By on Nov 25, 2014 at 8:02 am

Briefly:

  • In his Sidebar column for The New York Times, Adam Liptak discusses whether there is a “tipping point” at which the Court may feel ready to invalidate state practices, such as bans on interracial marriage, and what that might mean for the challenges to state bans on same-sex marriage.
  • In The New Yorker, Jill Lepore has the story of the “biggest heist in the history of the Library of Congress” – the theft of “more than a thousand pages from the papers of the U.S. Supreme Court Justice Felix Frankfurter.”
  • In The National Law Journal, Marcia Coyle reports on the case of Mark Christeson, a Missouri death row inmate whose petition for certiorari the Justices will consider today.
  • At ThinkProgress, Bryce Covert reports that forty-three “sexual harassment cases have been dismissed” in the wake of Vance v.
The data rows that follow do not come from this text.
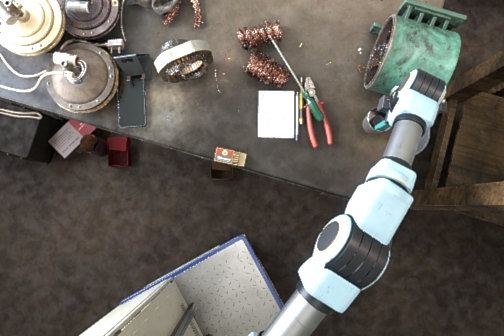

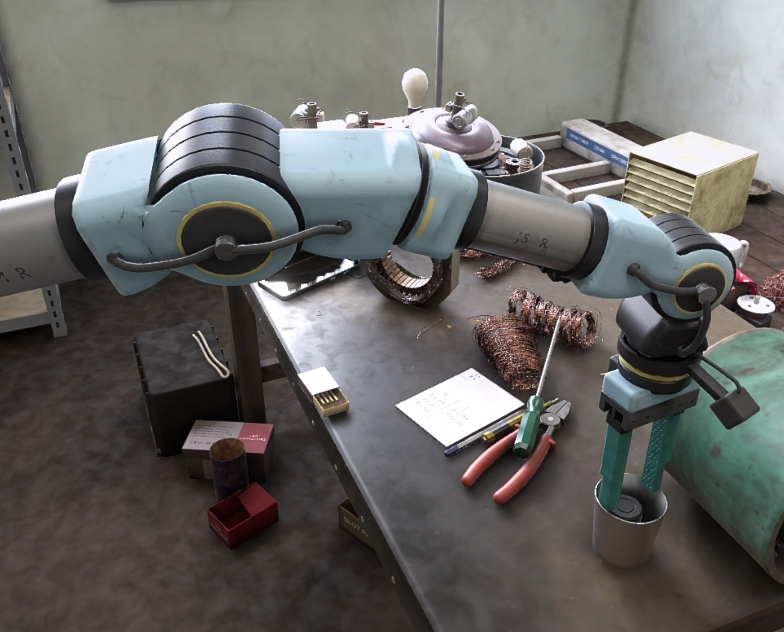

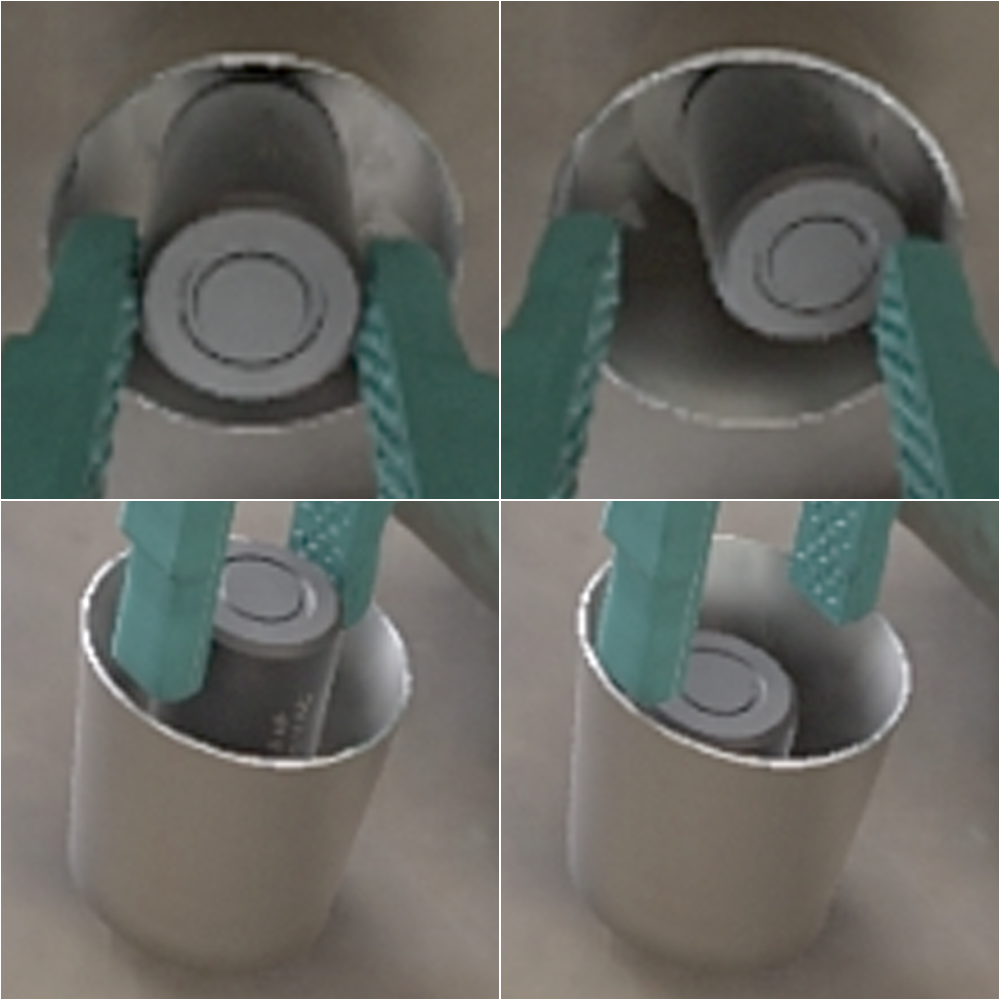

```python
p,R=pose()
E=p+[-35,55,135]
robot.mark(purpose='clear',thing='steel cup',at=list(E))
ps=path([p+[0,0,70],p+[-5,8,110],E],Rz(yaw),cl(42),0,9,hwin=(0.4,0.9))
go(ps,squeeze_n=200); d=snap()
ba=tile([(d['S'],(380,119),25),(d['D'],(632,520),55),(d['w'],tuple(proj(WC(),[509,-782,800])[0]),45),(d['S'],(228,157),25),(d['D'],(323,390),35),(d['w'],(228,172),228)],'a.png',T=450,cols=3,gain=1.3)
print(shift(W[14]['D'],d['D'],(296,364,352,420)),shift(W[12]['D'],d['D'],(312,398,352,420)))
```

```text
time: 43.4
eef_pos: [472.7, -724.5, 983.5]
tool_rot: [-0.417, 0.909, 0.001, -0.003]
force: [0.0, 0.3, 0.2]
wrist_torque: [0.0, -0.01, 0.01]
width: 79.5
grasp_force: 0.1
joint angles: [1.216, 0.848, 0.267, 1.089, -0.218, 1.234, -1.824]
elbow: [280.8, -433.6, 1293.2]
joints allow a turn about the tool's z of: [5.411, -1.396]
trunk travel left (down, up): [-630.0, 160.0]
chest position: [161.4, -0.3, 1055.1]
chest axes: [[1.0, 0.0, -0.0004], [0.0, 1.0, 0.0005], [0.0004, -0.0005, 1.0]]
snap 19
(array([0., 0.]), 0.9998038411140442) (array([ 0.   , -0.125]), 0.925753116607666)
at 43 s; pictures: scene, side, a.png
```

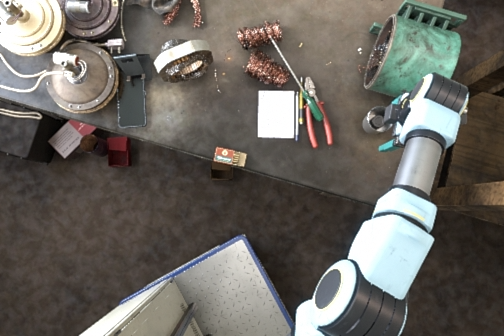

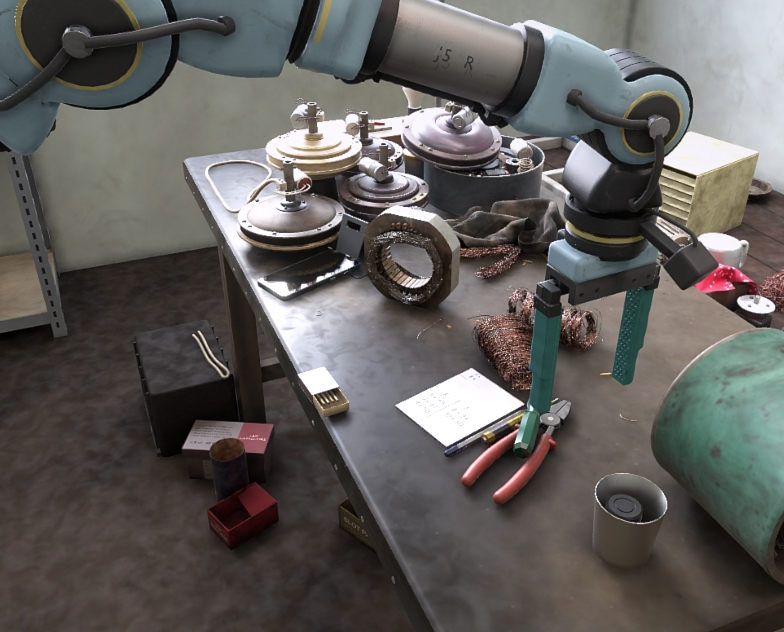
Ball State University, a 2013 decision in which the Court held that – for purposes of vicarious liability under the Civil Rights Act – a “supervisor” is someone who is authorized to take tangible employment actions against the victim.

[Disclosure: Tejinder Singh of Goldstein & Russell, P.C., whose attorneys contribute to this blog in various capacities, serves as counsel on an amicus brief in support of the petitioner in Christeson.]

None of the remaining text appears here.